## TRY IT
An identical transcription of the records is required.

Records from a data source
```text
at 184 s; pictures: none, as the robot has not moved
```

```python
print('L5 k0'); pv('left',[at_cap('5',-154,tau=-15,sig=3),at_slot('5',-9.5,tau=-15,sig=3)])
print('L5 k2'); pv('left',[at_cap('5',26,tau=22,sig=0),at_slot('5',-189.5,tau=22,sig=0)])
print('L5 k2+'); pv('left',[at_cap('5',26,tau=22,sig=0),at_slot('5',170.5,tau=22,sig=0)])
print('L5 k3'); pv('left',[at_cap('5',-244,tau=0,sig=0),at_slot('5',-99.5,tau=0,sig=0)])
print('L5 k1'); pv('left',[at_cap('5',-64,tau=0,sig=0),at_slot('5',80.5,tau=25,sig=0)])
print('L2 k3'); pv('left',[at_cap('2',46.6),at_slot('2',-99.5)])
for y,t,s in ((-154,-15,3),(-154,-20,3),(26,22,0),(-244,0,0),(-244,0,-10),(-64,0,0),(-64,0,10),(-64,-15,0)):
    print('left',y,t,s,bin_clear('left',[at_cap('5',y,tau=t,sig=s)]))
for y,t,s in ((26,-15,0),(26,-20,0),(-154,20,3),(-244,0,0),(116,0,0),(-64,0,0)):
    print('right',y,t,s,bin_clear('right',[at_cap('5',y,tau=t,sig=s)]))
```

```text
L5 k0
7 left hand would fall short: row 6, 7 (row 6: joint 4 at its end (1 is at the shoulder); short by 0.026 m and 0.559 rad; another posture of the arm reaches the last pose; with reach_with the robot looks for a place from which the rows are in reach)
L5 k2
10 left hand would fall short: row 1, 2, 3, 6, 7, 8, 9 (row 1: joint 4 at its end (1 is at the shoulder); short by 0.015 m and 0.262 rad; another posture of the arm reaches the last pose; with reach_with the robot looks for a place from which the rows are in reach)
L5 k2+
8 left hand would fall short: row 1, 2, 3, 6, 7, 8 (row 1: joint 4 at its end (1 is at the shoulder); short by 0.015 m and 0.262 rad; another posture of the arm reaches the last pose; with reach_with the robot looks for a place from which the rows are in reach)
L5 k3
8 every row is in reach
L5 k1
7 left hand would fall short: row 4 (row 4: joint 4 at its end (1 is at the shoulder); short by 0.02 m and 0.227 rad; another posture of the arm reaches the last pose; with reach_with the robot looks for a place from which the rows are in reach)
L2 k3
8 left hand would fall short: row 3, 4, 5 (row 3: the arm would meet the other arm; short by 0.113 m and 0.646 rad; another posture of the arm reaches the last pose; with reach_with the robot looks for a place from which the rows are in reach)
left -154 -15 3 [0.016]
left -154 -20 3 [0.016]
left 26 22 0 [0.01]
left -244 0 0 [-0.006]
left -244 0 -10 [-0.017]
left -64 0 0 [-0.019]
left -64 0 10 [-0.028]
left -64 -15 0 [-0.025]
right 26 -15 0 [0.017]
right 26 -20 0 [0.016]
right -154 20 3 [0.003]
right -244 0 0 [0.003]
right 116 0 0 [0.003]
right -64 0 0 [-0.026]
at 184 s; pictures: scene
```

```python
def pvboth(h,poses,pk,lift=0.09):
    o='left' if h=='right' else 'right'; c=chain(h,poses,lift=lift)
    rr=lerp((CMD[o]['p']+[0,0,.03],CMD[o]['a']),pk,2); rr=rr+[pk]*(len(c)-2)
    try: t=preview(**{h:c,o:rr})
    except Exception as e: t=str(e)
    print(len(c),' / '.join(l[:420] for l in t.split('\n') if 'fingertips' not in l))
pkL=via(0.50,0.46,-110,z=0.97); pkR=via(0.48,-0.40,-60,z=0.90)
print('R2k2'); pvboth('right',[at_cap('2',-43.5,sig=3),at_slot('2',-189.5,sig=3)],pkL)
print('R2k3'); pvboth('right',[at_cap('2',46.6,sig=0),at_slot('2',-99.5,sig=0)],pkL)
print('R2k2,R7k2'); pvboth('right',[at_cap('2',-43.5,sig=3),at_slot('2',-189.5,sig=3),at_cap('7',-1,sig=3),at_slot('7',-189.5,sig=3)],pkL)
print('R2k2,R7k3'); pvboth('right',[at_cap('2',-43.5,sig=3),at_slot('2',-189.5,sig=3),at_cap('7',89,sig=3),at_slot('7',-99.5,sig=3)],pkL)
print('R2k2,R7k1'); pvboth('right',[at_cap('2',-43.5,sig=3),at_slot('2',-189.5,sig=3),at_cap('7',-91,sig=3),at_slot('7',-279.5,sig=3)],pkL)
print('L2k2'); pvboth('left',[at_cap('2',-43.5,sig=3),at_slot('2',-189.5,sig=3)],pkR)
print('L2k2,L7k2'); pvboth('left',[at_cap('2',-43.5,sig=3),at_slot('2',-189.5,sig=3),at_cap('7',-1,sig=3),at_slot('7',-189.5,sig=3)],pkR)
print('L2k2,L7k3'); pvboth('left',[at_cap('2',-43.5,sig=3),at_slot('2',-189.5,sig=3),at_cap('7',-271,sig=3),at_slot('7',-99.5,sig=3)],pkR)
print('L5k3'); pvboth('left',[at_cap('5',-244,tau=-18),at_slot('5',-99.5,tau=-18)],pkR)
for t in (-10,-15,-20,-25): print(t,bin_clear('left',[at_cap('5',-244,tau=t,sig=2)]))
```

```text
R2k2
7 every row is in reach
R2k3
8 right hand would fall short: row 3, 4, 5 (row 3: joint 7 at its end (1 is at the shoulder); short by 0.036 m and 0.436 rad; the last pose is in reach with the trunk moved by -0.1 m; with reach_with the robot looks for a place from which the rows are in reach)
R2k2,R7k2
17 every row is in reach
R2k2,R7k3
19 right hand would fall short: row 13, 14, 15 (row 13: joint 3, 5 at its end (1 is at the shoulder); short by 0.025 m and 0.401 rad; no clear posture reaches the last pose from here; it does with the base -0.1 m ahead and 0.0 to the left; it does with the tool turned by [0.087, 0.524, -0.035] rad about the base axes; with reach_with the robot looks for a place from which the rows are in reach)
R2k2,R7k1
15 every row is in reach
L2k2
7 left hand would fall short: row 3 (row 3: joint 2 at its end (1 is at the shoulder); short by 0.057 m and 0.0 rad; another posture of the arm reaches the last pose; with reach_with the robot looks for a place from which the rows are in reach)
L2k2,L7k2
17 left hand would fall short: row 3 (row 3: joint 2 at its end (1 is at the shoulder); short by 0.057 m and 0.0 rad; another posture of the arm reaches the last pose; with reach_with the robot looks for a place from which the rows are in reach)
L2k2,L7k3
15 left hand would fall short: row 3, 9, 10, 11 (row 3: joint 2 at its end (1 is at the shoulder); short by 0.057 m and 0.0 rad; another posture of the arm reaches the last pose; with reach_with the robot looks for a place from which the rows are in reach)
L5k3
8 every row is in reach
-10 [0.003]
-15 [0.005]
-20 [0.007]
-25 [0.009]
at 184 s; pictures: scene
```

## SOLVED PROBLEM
```text
at 184 s; pictures: none, as the robot has not moved
```

```python
print('L5 k0'); pv('left',[at_cap('5',-154,tau=-15,sig=3),at_slot('5',-9.5,tau=-15,sig=3)])
print('L5 k2'); pv('left',[at_cap('5',26,tau=22,sig=0),at_slot('5',-189.5,tau=22,sig=0)])
print('L5 k2+'); pv('left',[at_cap('5',26,tau=22,sig=0),at_slot('5',170.5,tau=22,sig=0)])
print('L5 k3'); pv('left',[at_cap('5',-244,tau=0,sig=0),at_slot('5',-99.5,tau=0,sig=0)])
print('L5 k1'); pv('left',[at_cap('5',-64,tau=0,sig=0),at_slot('5',80.5,tau=25,sig=0)])
print('L2 k3'); pv('left',[at_cap('2',46.6),at_slot('2',-99.5)])
for y,t,s in ((-154,-15,3),(-154,-20,3),(26,22,0),(-244,0,0),(-244,0,-10),(-64,0,0),(-64,0,10),(-64,-15,0)):
    print('left',y,t,s,bin_clear('left',[at_cap('5',y,tau=t,sig=s)]))
for y,t,s in ((26,-15,0),(26,-20,0),(-154,20,3),(-244,0,0),(116,0,0),(-64,0,0)):
    print('right',y,t,s,bin_clear('right',[at_cap('5',y,tau=t,sig=s)]))
```

```text
L5 k0
7 left hand would fall short: row 6, 7 (row 6: joint 4 at its end (1 is at the shoulder); short by 0.026 m and 0.559 rad; another posture of the arm reaches the last pose; with reach_with the robot looks for a place from which the rows are in reach)
L5 k2
10 left hand would fall short: row 1, 2, 3, 6, 7, 8, 9 (row 1: joint 4 at its end (1 is at the shoulder); short by 0.015 m and 0.262 rad; another posture of the arm reaches the last pose; with reach_with the robot looks for a place from which the rows are in reach)
L5 k2+
8 left hand would fall short: row 1, 2, 3, 6, 7, 8 (row 1: joint 4 at its end (1 is at the shoulder); short by 0.015 m and 0.262 rad; another posture of the arm reaches the last pose; with reach_with the robot looks for a place from which the rows are in reach)
L5 k3
8 every row is in reach
L5 k1
7 left hand would fall short: row 4 (row 4: joint 4 at its end (1 is at the shoulder); short by 0.02 m and 0.227 rad; another posture of the arm reaches the last pose; with reach_with the robot looks for a place from which the rows are in reach)
L2 k3
8 left hand would fall short: row 3, 4, 5 (row 3: the arm would meet the other arm; short by 0.113 m and 0.646 rad; another posture of the arm reaches the last pose; with reach_with the robot looks for a place from which the rows are in reach)
left -154 -15 3 [0.016]
left -154 -20 3 [0.016]
left 26 22 0 [0.01]
left -244 0 0 [-0.006]
left -244 0 -10 [-0.017]
left -64 0 0 [-0.019]
left -64 0 10 [-0.028]
left -64 -15 0 [-0.025]
right 26 -15 0 [0.017]
right 26 -20 0 [0.016]
right -154 20 3 [0.003]
right -244 0 0 [0.003]
right 116 0 0 [0.003]
right -64 0 0 [-0.026]
at 184 s; pictures: scene
```

```python
def pvboth(h,poses,pk,lift=0.09):
    o='left' if h=='right' else 'right'; c=chain(h,poses,lift=lift)
    rr=lerp((CMD[o]['p']+[0,0,.03],CMD[o]['a']),pk,2); rr=rr+[pk]*(len(c)-2)
    try: t=preview(**{h:c,o:rr})
    except Exception as e: t=str(e)
    print(len(c),' / '.join(l[:420] for l in t.split('\n') if 'fingertips' not in l))
pkL=via(0.50,0.46,-110,z=0.97); pkR=via(0.48,-0.40,-60,z=0.90)
print('R2k2'); pvboth('right',[at_cap('2',-43.5,sig=3),at_slot('2',-189.5,sig=3)],pkL)
print('R2k3'); pvboth('right',[at_cap('2',46.6,sig=0),at_slot('2',-99.5,sig=0)],pkL)
print('R2k2,R7k2'); pvboth('right',[at_cap('2',-43.5,sig=3),at_slot('2',-189.5,sig=3),at_cap('7',-1,sig=3),at_slot('7',-189.5,sig=3)],pkL)
print('R2k2,R7k3'); pvboth('right',[at_cap('2',-43.5,sig=3),at_slot('2',-189.5,sig=3),at_cap('7',89,sig=3),at_slot('7',-99.5,sig=3)],pkL)
print('R2k2,R7k1'); pvboth('right',[at_cap('2',-43.5,sig=3),at_slot('2',-189.5,sig=3),at_cap('7',-91,sig=3),at_slot('7',-279.5,sig=3)],pkL)
print('L2k2'); pvboth('left',[at_cap('2',-43.5,sig=3),at_slot('2',-189.5,sig=3)],pkR)
print('L2k2,L7k2'); pvboth('left',[at_cap('2',-43.5,sig=3),at_slot('2',-189.5,sig=3),at_cap('7',-1,sig=3),at_slot('7',-189.5,sig=3)],pkR)
print('L2k2,L7k3'); pvboth('left',[at_cap('2',-43.5,sig=3),at_slot('2',-189.5,sig=3),at_cap('7',-271,sig=3),at_slot('7',-99.5,sig=3)],pkR)
print('L5k3'); pvboth('left',[at_cap('5',-244,tau=-18),at_slot('5',-99.5,tau=-18)],pkR)
for t in (-10,-15,-20,-25): print(t,bin_clear('left',[at_cap('5',-244,tau=t,sig=2)]))
```

```text
R2k2
7 every row is in reach
R2k3
8 right hand would fall short: row 3, 4, 5 (row 3: joint 7 at its end (1 is at the shoulder); short by 0.036 m and 0.436 rad; the last pose is in reach with the trunk moved by -0.1 m; with reach_with the robot looks for a place from which the rows are in reach)
R2k2,R7k2
17 every row is in reach
R2k2,R7k3
19 right hand would fall short: row 13, 14, 15 (row 13: joint 3, 5 at its end (1 is at the shoulder); short by 0.025 m and 0.401 rad; no clear posture reaches the last pose from here; it does with the base -0.1 m ahead and 0.0 to the left; it does with the tool turned by [0.087, 0.524, -0.035] rad about the base axes; with reach_with the robot looks for a place from which the rows are in reach)
R2k2,R7k1
15 every row is in reach
L2k2
7 left hand would fall short: row 3 (row 3: joint 2 at its end (1 is at the shoulder); short by 0.057 m and 0.0 rad; another posture of the arm reaches the last pose; with reach_with the robot looks for a place from which the rows are in reach)
L2k2,L7k2
17 left hand would fall short: row 3 (row 3: joint 2 at its end (1 is at the shoulder); short by 0.057 m and 0.0 rad; another posture of the arm reaches the last pose; with reach_with the robot looks for a place from which the rows are in reach)
L2k2,L7k3
15 left hand would fall short: row 3, 9, 10, 11 (row 3: joint 2 at its end (1 is at the shoulder); short by 0.057 m and 0.0 rad; another posture of the arm reaches the last pose; with reach_with the robot looks for a place from which the rows are in reach)
L5k3
8 every row is in reach
-10 [0.003]
-15 [0.005]
-20 [0.007]
-25 [0.009]
at 184 s; pictures: scene
```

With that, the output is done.